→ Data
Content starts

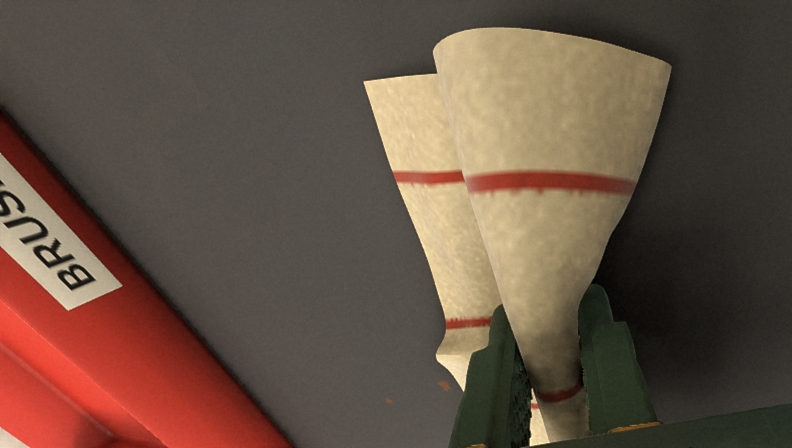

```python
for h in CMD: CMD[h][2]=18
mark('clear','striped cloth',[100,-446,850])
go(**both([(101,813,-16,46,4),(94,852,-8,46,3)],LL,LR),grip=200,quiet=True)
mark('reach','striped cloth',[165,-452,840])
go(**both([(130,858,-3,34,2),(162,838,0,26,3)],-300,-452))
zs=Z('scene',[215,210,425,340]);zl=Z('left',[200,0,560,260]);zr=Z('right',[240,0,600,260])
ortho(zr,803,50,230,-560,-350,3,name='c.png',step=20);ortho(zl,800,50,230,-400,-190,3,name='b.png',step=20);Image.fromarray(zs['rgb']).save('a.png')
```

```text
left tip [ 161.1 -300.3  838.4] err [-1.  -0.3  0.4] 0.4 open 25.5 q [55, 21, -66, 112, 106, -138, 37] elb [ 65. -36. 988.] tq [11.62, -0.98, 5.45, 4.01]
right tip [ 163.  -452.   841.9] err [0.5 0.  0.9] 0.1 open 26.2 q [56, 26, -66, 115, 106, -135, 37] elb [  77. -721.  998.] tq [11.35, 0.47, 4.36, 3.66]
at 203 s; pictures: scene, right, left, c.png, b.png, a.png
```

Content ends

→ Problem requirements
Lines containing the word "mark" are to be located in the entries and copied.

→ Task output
mark('clear','striped cloth',[100,-446,850])
mark('reach','striped cloth',[165,-452,840])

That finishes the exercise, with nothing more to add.